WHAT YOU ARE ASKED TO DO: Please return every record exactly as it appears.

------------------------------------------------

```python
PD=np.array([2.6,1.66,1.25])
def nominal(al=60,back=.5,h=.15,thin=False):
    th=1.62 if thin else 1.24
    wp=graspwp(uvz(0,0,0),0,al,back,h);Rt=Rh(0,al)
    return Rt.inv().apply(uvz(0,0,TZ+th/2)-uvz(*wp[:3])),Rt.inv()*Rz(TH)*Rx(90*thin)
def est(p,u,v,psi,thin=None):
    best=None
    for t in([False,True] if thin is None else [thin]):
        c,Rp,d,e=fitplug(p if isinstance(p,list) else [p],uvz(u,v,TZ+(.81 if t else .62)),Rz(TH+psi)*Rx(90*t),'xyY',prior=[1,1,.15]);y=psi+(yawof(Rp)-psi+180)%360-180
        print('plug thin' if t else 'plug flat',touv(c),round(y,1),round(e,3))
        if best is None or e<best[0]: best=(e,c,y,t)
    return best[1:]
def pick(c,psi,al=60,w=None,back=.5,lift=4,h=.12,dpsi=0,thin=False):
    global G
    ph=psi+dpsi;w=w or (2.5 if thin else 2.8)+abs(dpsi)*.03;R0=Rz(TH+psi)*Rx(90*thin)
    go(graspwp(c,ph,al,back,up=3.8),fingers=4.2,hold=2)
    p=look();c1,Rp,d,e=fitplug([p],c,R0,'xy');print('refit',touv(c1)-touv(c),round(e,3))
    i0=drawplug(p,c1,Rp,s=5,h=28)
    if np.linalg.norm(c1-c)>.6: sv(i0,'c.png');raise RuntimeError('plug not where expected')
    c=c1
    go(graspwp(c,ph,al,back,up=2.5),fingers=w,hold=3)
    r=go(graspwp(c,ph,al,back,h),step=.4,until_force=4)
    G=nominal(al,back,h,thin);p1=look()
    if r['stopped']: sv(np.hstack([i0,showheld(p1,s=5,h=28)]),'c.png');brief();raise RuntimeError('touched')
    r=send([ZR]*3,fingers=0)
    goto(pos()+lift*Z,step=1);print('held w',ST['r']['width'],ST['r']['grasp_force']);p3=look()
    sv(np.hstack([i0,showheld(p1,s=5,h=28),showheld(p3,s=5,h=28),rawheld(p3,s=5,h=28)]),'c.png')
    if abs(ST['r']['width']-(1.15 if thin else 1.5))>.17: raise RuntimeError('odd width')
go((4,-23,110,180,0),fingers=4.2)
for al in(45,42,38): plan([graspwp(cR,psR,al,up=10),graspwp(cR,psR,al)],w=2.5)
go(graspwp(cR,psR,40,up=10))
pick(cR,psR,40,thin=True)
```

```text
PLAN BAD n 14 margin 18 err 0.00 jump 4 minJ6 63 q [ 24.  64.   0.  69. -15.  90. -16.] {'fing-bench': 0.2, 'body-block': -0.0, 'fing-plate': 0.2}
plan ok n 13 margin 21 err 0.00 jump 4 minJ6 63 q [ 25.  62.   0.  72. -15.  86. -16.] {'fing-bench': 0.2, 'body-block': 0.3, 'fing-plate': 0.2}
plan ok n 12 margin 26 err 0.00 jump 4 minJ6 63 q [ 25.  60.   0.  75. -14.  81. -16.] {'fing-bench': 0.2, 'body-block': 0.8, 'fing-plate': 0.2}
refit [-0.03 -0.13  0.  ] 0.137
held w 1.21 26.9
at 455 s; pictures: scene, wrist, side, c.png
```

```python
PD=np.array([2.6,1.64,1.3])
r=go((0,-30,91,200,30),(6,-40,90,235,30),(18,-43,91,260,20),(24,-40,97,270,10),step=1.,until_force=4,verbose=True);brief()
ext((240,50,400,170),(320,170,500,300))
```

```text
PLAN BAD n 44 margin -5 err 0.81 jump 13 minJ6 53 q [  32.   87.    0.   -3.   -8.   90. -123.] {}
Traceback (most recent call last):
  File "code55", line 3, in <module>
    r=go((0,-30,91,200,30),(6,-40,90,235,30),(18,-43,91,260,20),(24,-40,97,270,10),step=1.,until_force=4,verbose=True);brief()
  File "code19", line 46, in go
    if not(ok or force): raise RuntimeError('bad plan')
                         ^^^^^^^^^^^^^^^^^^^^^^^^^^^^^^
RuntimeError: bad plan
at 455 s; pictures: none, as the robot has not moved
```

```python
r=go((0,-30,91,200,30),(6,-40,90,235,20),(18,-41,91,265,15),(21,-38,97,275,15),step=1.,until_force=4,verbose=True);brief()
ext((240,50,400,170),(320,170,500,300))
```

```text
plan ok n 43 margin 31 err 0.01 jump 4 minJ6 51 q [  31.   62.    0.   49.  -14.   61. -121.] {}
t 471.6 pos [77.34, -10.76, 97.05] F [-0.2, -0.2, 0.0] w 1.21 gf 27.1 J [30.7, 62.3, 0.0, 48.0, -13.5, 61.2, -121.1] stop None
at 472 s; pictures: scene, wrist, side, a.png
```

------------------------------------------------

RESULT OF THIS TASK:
```python
PD=np.array([2.6,1.66,1.25])
def nominal(al=60,back=.5,h=.15,thin=False):
    th=1.62 if thin else 1.24
    wp=graspwp(uvz(0,0,0),0,al,back,h);Rt=Rh(0,al)
    return Rt.inv().apply(uvz(0,0,TZ+th/2)-uvz(*wp[:3])),Rt.inv()*Rz(TH)*Rx(90*thin)
def est(p,u,v,psi,thin=None):
    best=None
    for t in([False,True] if thin is None else [thin]):
        c,Rp,d,e=fitplug(p if isinstance(p,list) else [p],uvz(u,v,TZ+(.81 if t else .62)),Rz(TH+psi)*Rx(90*t),'xyY',prior=[1,1,.15]);y=psi+(yawof(Rp)-psi+180)%360-180
        print('plug thin' if t else 'plug flat',touv(c),round(y,1),round(e,3))
        if best is None or e<best[0]: best=(e,c,y,t)
    return best[1:]
def pick(c,psi,al=60,w=None,back=.5,lift=4,h=.12,dpsi=0,thin=False):
    global G
    ph=psi+dpsi;w=w or (2.5 if thin else 2.8)+abs(dpsi)*.03;R0=Rz(TH+psi)*Rx(90*thin)
    go(graspwp(c,ph,al,back,up=3.8),fingers=4.2,hold=2)
    p=look();c1,Rp,d,e=fitplug([p],c,R0,'xy');print('refit',touv(c1)-touv(c),round(e,3))
    i0=drawplug(p,c1,Rp,s=5,h=28)
    if np.linalg.norm(c1-c)>.6: sv(i0,'c.png');raise RuntimeError('plug not where expected')
    c=c1
    go(graspwp(c,ph,al,back,up=2.5),fingers=w,hold=3)
    r=go(graspwp(c,ph,al,back,h),step=.4,until_force=4)
    G=nominal(al,back,h,thin);p1=look()
    if r['stopped']: sv(np.hstack([i0,showheld(p1,s=5,h=28)]),'c.png');brief();raise RuntimeError('touched')
    r=send([ZR]*3,fingers=0)
    goto(pos()+lift*Z,step=1);print('held w',ST['r']['width'],ST['r']['grasp_force']);p3=look()
    sv(np.hstack([i0,showheld(p1,s=5,h=28),showheld(p3,s=5,h=28),rawheld(p3,s=5,h=28)]),'c.png')
    if abs(ST['r']['width']-(1.15 if thin else 1.5))>.17: raise RuntimeError('odd width')
go((4,-23,110,180,0),fingers=4.2)
for al in(45,42,38): plan([graspwp(cR,psR,al,up=10),graspwp(cR,psR,al)],w=2.5)
go(graspwp(cR,psR,40,up=10))
pick(cR,psR,40,thin=True)
```

```text
PLAN BAD n 14 margin 18 err 0.00 jump 4 minJ6 63 q [ 24.  64.   0.  69. -15.  90. -16.] {'fing-bench': 0.2, 'body-block': -0.0, 'fing-plate': 0.2}
plan ok n 13 margin 21 err 0.00 jump 4 minJ6 63 q [ 25.  62.   0.  72. -15.  86. -16.] {'fing-bench': 0.2, 'body-block': 0.3, 'fing-plate': 0.2}
plan ok n 12 margin 26 err 0.00 jump 4 minJ6 63 q [ 25.  60.   0.  75. -14.  81. -16.] {'fing-bench': 0.2, 'body-block': 0.8, 'fing-plate': 0.2}
refit [-0.03 -0.13  0.  ] 0.137
held w 1.21 26.9
at 455 s; pictures: scene, wrist, side, c.png
```

```python
PD=np.array([2.6,1.64,1.3])
r=go((0,-30,91,200,30),(6,-40,90,235,30),(18,-43,91,260,20),(24,-40,97,270,10),step=1.,until_force=4,verbose=True);brief()
ext((240,50,400,170),(320,170,500,300))
```

```text
PLAN BAD n 44 margin -5 err 0.81 jump 13 minJ6 53 q [  32.   87.    0.   -3.   -8.   90. -123.] {}
Traceback (most recent call last):
  File "code55", line 3, in <module>
    r=go((0,-30,91,200,30),(6,-40,90,235,30),(18,-43,91,260,20),(24,-40,97,270,10),step=1.,until_force=4,verbose=True);brief()
  File "code19", line 46, in go
    if not(ok or force): raise RuntimeError('bad plan')
                         ^^^^^^^^^^^^^^^^^^^^^^^^^^^^^^
RuntimeError: bad plan
at 455 s; pictures: none, as the robot has not moved
```

```python
r=go((0,-30,91,200,30),(6,-40,90,235,20),(18,-41,91,265,15),(21,-38,97,275,15),step=1.,until_force=4,verbose=True);brief()
ext((240,50,400,170),(320,170,500,300))
```

```text
plan ok n 43 margin 31 err 0.01 jump 4 minJ6 51 q [  31.   62.    0.   49.  -14.   61. -121.] {}
t 471.6 pos [77.34, -10.76, 97.05] F [-0.2, -0.2, 0.0] w 1.21 gf 27.1 J [30.7, 62.3, 0.0, 48.0, -13.5, 61.2, -121.1] stop None
at 472 s; pictures: scene, wrist, side, a.png
```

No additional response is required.